My top tips to Wimbledon – And any other major sport event

When people buy tickets to Wimbledon waiting in line is expected. One could also argue that they regard the event as valuable which means that they can endure longer waits – at least in theory. But what could the organizer’s do to relieve some of the pain of standing in line?

It’s about safeguarding that the process is as smooth as possible, they should have clear signage, make sure that they have “all hands at deck” and that the visitors feel that everyone is doing their best to make the queue move as fast as possible.

They can also proactively work on impacting the perceived waiting time which for people actually matters more than the actual waiting time. They could deploy “relevant distraction”; it could be large media screens displaying fun and engaging material or in line entertainment very much as they do at Disney World.

How gamification engages and relieves pain

Or they could use a new product for the mobile smartphone – the first ever combined queue management application and gaming experience for a smartphone – Myfunwait™.

Surveys indicates that 83% of people use their phone while waiting for something. 54% of people use their phone for playing games. The largest amusement park in Sweden, Liseberg has taken this to heart and very successfully implemented a synchronized gaming experience for people waiting in line.
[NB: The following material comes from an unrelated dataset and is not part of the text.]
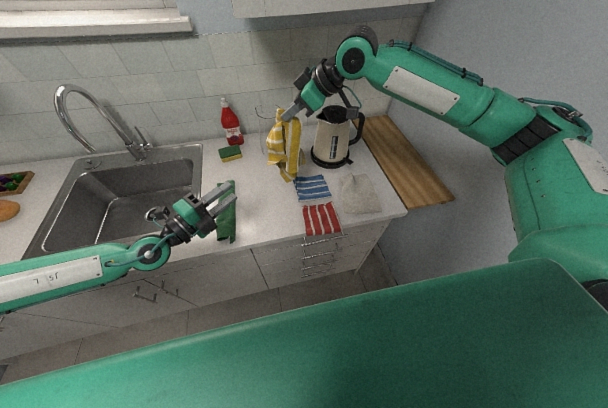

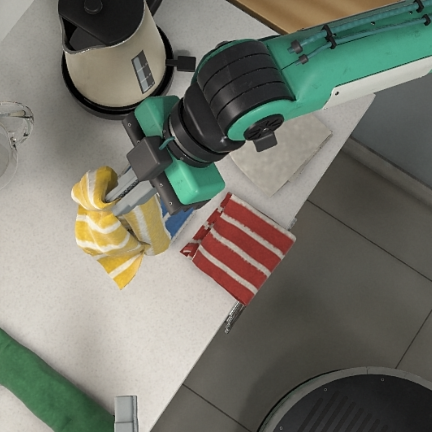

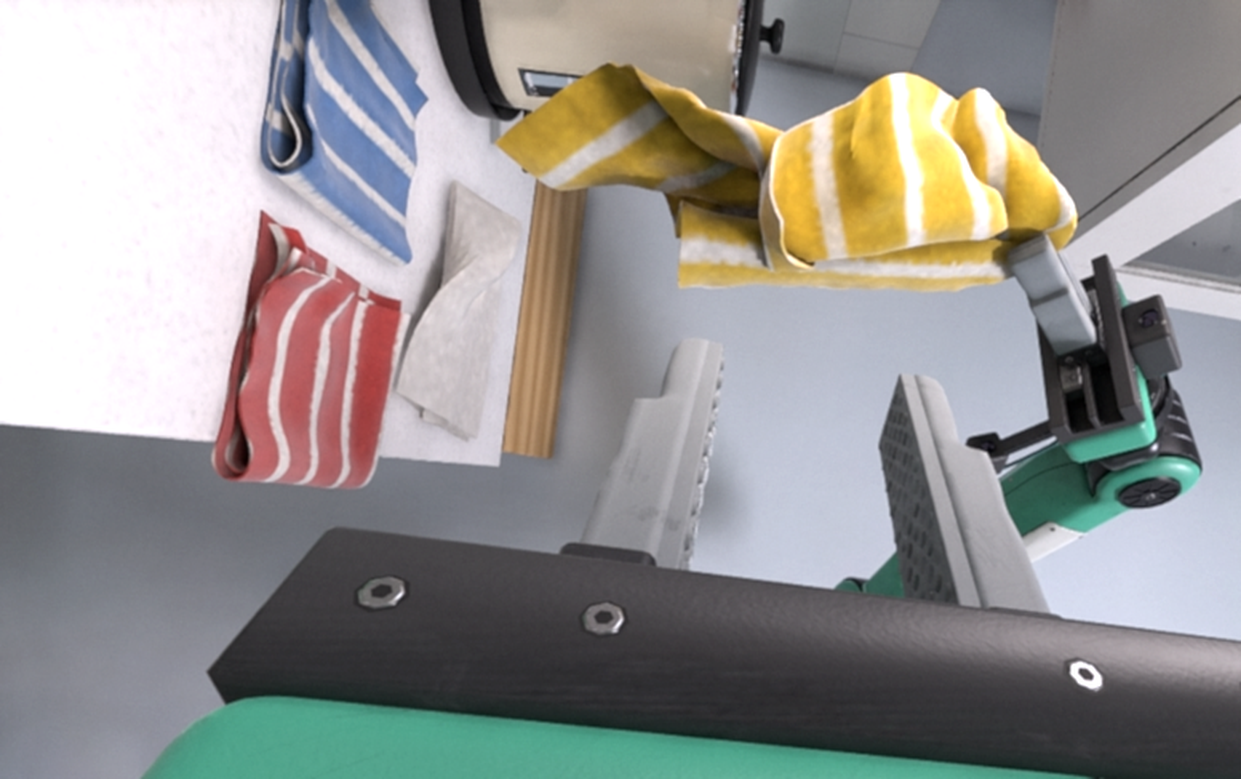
People play games relevant to the rides, they can only play when in line – and every 15 minutes a winner is announced and he gets to jump the queue.

An innovative and fun way to engage people with the brand and at the same time reduce their perceived waiting time.

Image Courtesy: Wikipedia
Video Clip: Youtube

Sven-Olof Husmark
Sven-Olof is the founder of Experify, a business consultant firm, Senior Advisor at Egain Group a pioneer in intelligent AI driven energy optimization of buildings and former CMO at Qmatic Group, a world leader in creating better customer journeys.Sven-Olof is a senior executive with demonstrated success in growing companies globally by initiating effective sales, marketing and customer service strategies.


  1. Thanks for the great insights and tips. It not only applies to waiting in line for an event but also to the more mundane acts of waiting for a train or a customer service rep! Are you aware of any studies that quantify the negative financial impact of waiting?

  2. Hi Ann,

    Thank you for the comment. Some resources for you.

    Some interesting facts from Qmatic (
    – A third of customers resport that they’ve abandoned their cart at checkout when forced to wait more than 5 minutes.
    – Customers become frustrated after less than 3 minutes of no obvious progress of the queue.
    – The pace of “walk-outs” at a Pharmacy triples at around 8-12 minutes waiting time.